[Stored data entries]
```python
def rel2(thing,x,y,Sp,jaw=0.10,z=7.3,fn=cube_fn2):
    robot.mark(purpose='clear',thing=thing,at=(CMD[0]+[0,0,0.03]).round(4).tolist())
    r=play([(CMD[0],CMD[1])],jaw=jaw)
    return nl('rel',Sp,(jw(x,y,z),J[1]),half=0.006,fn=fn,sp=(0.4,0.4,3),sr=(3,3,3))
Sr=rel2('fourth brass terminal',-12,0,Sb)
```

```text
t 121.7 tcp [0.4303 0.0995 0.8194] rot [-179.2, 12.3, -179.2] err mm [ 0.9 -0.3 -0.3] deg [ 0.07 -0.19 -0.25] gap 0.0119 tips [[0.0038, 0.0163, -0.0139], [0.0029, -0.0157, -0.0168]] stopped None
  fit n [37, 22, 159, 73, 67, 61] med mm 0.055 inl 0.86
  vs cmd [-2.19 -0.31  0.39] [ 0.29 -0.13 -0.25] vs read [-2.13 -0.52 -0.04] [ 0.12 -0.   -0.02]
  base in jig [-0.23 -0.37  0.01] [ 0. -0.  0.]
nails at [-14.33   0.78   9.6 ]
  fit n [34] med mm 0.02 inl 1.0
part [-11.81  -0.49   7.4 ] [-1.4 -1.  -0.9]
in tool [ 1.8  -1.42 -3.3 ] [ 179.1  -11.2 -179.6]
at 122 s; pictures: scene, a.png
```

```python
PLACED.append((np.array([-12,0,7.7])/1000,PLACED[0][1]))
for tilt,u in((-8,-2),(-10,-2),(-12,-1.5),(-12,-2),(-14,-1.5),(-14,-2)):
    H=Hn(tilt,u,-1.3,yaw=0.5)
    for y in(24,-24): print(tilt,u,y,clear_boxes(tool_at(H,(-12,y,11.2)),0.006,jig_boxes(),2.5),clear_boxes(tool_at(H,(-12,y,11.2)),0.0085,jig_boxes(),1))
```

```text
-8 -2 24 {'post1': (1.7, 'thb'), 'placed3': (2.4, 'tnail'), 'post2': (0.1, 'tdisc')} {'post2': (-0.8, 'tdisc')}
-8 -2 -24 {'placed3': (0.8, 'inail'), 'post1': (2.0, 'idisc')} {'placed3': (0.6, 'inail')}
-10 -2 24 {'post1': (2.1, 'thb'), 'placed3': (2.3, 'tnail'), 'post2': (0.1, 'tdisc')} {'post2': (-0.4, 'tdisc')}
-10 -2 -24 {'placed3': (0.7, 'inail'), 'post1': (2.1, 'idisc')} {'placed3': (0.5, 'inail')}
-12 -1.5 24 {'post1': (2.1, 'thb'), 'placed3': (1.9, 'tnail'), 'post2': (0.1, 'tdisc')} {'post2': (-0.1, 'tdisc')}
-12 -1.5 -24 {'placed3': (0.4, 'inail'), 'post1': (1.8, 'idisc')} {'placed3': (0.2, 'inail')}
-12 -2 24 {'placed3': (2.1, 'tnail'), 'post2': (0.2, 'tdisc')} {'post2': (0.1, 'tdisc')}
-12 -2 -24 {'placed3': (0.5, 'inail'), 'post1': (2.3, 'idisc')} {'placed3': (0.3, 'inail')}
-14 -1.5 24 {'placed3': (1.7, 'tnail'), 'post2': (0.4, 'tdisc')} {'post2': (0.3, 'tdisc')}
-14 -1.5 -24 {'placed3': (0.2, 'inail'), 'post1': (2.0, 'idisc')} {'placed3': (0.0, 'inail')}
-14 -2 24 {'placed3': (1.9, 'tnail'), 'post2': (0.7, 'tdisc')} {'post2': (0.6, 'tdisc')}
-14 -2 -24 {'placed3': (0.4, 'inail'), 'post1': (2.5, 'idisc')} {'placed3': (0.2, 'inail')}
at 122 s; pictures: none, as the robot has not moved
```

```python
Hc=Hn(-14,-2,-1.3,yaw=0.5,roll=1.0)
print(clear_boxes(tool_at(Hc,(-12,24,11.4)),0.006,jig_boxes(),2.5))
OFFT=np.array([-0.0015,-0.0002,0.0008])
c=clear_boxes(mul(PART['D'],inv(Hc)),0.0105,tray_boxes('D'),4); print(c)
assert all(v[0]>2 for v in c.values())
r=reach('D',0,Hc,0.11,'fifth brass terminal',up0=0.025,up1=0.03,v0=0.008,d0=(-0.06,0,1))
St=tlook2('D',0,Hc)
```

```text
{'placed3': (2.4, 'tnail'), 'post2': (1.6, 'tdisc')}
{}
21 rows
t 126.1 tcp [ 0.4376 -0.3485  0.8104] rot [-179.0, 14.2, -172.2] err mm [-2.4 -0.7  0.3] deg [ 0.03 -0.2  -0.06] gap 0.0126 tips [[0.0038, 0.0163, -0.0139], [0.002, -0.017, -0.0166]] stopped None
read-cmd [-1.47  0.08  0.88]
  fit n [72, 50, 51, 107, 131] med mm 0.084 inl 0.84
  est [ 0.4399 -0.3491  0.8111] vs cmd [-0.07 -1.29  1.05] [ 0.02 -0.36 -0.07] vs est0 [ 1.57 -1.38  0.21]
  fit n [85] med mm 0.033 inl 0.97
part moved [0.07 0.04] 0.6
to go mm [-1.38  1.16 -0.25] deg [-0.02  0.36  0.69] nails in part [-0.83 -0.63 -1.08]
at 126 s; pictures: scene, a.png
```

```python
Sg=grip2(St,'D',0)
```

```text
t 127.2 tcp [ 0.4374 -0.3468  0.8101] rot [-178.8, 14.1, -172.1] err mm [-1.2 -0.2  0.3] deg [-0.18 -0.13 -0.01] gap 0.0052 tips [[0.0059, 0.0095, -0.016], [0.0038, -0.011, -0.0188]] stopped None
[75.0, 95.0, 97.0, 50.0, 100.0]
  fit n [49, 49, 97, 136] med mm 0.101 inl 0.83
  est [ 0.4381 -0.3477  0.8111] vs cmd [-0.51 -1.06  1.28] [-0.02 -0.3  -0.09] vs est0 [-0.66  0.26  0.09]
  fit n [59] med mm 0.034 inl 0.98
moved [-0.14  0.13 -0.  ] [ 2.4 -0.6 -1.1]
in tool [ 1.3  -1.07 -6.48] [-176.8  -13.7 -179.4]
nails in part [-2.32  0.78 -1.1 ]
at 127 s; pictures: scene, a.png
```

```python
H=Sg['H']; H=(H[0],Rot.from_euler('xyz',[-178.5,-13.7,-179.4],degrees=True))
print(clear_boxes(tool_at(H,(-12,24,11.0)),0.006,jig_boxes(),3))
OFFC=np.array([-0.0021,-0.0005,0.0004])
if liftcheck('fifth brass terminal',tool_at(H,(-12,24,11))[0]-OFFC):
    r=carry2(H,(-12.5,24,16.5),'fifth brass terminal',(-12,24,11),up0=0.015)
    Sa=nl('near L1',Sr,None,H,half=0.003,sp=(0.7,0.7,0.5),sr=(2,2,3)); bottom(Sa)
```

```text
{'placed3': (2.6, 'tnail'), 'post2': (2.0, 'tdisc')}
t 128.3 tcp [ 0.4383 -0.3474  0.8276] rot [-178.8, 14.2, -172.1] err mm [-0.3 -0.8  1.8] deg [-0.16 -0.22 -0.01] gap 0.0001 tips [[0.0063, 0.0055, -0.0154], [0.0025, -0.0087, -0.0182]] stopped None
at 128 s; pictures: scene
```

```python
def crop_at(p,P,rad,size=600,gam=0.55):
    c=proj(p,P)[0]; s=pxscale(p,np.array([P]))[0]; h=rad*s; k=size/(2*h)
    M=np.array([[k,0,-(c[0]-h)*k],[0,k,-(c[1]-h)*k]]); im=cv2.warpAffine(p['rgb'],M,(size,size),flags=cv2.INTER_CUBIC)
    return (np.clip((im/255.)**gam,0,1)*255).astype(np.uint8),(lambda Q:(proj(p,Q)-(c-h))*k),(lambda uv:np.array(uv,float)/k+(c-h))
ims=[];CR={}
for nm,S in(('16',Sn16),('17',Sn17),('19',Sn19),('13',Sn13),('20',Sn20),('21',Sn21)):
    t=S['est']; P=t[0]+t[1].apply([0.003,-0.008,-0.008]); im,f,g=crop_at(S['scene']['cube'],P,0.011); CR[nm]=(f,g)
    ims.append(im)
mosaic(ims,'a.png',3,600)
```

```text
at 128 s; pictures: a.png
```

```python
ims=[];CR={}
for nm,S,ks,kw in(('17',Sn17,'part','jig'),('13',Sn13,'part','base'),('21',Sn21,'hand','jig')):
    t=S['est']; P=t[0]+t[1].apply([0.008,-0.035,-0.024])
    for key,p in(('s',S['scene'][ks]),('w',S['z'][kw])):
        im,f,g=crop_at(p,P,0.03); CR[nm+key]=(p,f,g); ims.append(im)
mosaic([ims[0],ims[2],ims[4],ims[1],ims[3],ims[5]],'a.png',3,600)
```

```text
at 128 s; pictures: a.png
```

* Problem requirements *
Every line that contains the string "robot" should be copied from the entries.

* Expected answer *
    robot.mark(purpose='clear',thing=thing,at=(CMD[0]+[0,0,0.03]).round(4).tolist())
at 122 s; pictures: none, as the robot has not moved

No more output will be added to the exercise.